Os problemas do Haiti se dão em um plano muito mais profundo. As décadas de governo do clã Duvalier, somados ao fracasso do governo de Aristide, tiveram como efeito, entre outros, uma inexistência real do Estado. Há ministérios, mas muito poucos serviços públicos, estruturas muito debilitadas. Além de que Aristide decidiu a extinção do Exército, sem colocar nenhuma outra estrutura no seu lugar, mantendo-se apenas a Polícia Federal como força armada.
Qualquer que seja o diagnóstico que se faça da história recente do Haiti, o certo é que, depois da catástrofe que significou para o Haiti a ditadura do clã Duvalier, o desastre mais recente, que ajuda a entender a grave situação em que se encontra o país, foi o fracasso do governo de Aristide. Ele tinha as melhores condições para dar inicio à reconstrução democrática do país, pela liderança popular que tinha como padre da teologia da libertação, da oposição democrática, contando também com apoio internacional.
O regime duvalierista foi derrubado em 1986, Aristide foi eleito em 1990. Nem bem tinha começado seu governo, aos 7 meses, foi derrubado por militares remanescentes do duvalierismo. Se exilou nos EUA e retornou, reconduzido pelo governo de Bill Clinton, em 1994, para o que se chama de “segundo Aristide”. Depois de um mandato de Preval, ele passou a implementar uma política econômica neoliberal, se chocou e se distanciou do partido – Lavalas – que o havia eleito e passou a ser acusado de vínculos com o narcotráfico, de corrupção e de organização de bandas armadas que passaram a atacar grupos de oposição, movimentos sociais, intelectuais e lideres da oposição.
Aristide foi perdendo o controle do país, mobilizações populares contra ele foram crescendo. Ao longo do segundo semestre de 2003, ele continuava a dispor de grupos populares armados por ele. A falta de recursos externos foi levando o país a um processo de desintegração acelerada, sem serviços públicos, sem forças de segurança, com grupos de-ex-militares armados cruzando a fronteira para atacar o governo.
Foi nesse contexto de véspera de guerra civil, que os governos dos EUA e da França se reivindicaram o direito de intervir, derrubando o governo de Aristide. Alegando que os governos da região preferiam a presença de tropas latino-americanas, o Brasil, a Argentina, o Uruguai e o Chile, substituíram esse contingente com suas tropas.

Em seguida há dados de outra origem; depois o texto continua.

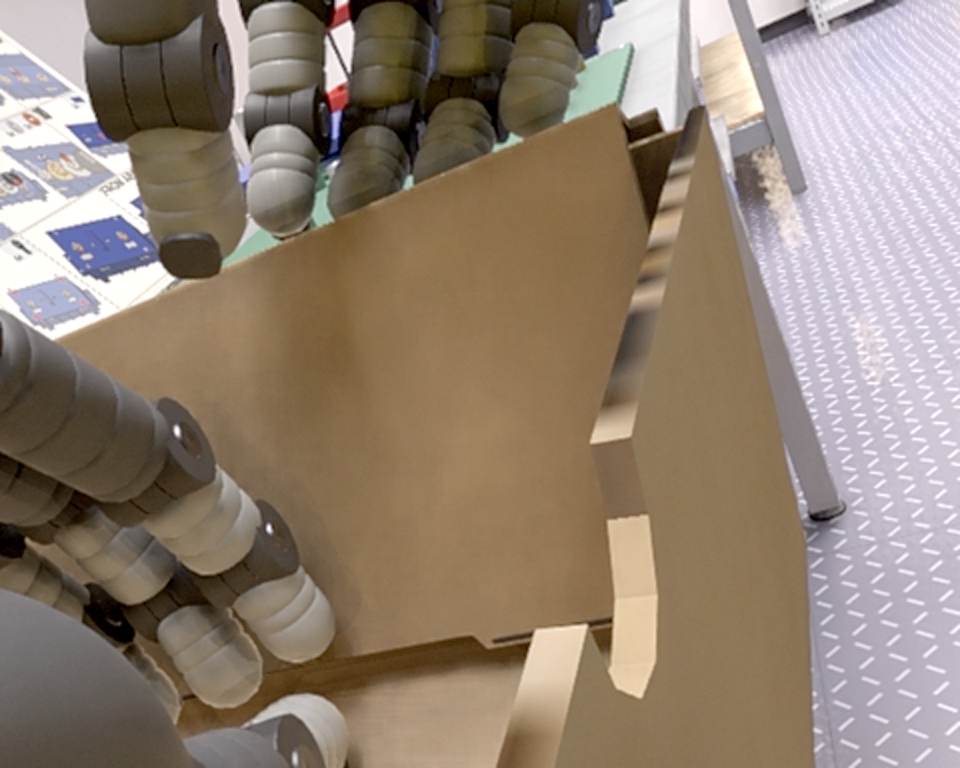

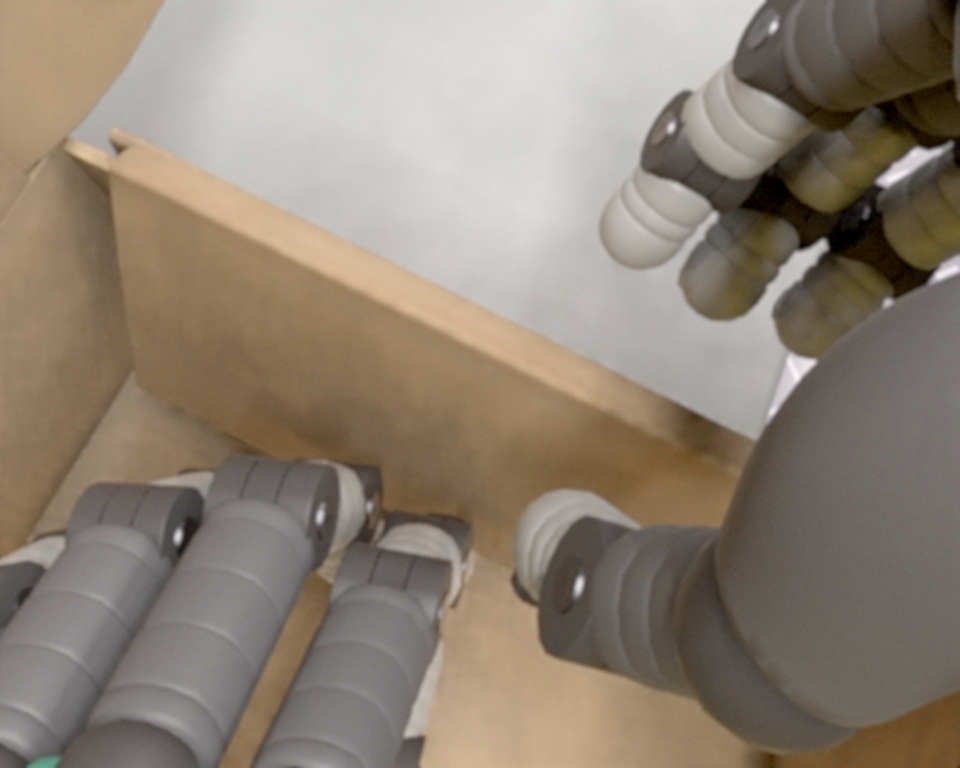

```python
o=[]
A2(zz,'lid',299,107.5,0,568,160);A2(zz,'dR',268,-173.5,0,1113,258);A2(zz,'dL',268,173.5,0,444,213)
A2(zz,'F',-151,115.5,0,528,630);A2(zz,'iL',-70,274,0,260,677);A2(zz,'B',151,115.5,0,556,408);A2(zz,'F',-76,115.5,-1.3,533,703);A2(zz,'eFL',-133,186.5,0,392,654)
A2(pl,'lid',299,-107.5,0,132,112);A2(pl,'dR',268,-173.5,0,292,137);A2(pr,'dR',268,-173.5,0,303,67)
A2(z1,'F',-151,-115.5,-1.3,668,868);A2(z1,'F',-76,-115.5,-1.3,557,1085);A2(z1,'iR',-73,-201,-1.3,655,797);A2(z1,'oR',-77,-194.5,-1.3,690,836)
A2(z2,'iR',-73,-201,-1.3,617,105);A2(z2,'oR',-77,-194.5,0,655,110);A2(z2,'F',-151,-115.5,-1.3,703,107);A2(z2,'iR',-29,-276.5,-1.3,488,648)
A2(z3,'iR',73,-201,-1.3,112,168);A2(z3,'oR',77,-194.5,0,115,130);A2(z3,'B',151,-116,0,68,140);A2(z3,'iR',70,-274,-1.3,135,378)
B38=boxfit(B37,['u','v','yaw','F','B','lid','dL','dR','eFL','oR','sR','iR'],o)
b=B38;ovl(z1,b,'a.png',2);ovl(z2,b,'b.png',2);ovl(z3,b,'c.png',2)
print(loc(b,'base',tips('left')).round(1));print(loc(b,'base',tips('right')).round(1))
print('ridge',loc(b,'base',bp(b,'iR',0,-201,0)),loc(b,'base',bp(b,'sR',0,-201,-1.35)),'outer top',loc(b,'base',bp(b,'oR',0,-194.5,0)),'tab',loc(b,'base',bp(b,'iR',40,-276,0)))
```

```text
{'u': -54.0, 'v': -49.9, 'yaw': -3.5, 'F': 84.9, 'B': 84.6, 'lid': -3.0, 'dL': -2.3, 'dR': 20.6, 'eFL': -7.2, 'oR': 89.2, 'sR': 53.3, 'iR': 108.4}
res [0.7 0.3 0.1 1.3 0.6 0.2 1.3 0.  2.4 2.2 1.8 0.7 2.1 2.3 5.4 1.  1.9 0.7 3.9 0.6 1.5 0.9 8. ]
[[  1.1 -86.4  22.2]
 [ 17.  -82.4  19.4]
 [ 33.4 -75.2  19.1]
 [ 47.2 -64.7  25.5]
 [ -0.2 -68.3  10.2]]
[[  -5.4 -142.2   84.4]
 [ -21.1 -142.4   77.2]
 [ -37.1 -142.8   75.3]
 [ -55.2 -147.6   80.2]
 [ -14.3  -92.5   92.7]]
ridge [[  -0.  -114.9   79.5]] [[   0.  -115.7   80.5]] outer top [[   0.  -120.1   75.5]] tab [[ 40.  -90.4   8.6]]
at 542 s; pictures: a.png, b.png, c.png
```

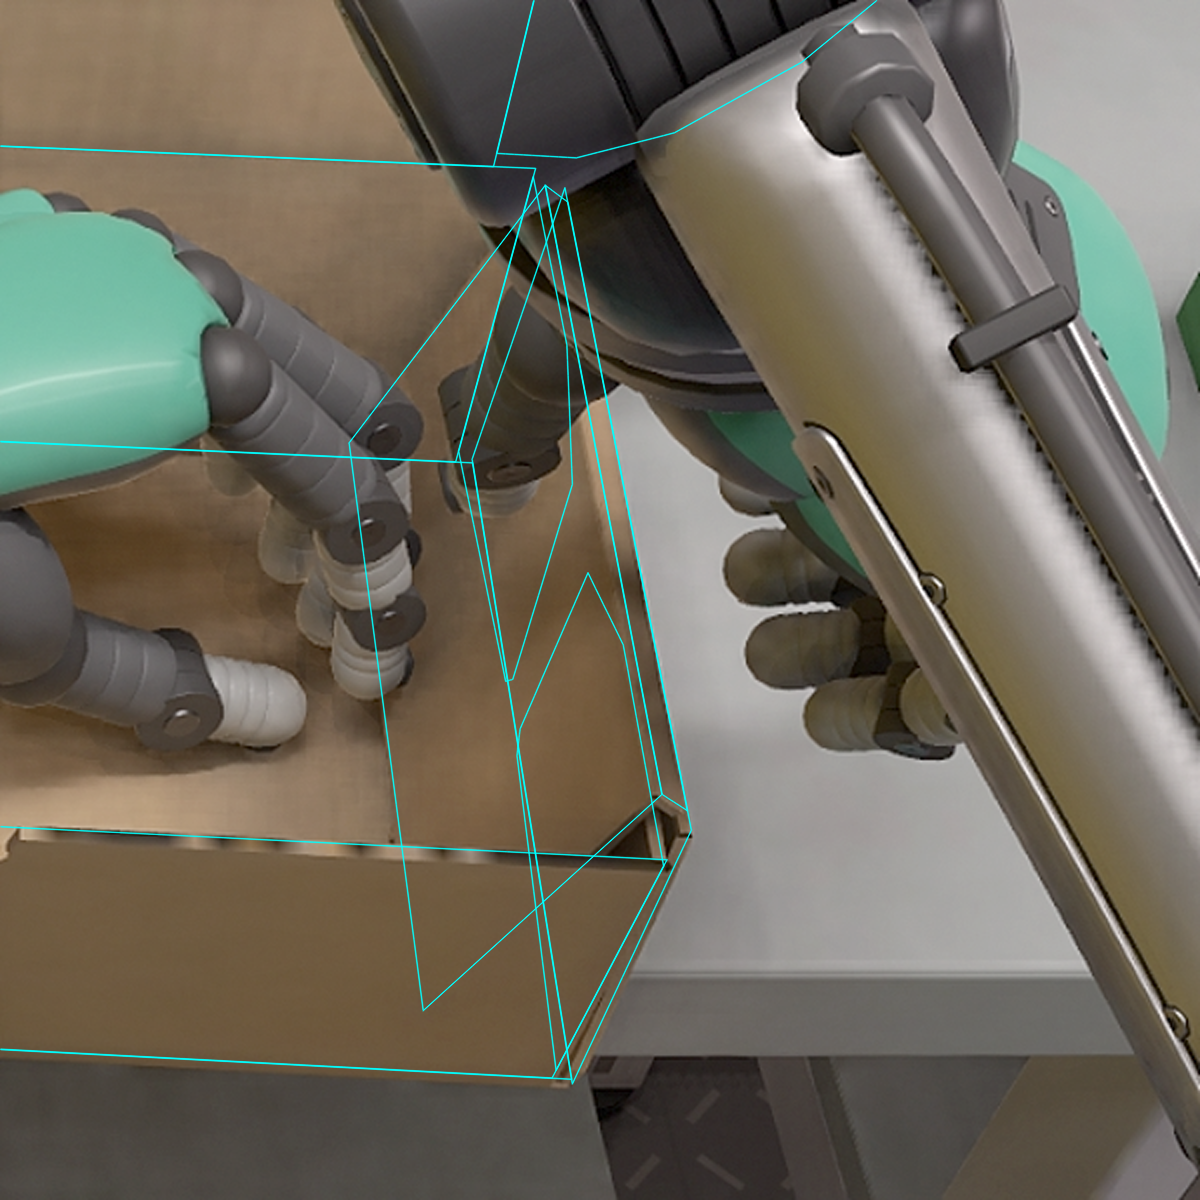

Aí começa o período contemporâneo do Haiti, com um presidente eleito, René Preval, grandes dificuldades econômicas e sociais, instabilidade institucional, presença de tropas estrangeiras. O seminário que organizamos, Clacso, junto com a Fundação Gerard-Pierre Chareles – o intelectual mais importante do Haiti, grande amigo de Florestan Fernandes, morto há três anos – permite ter visões diversas do quadro atual do Haiti. No próximo texto tratarei de resumir-lhes essas visões.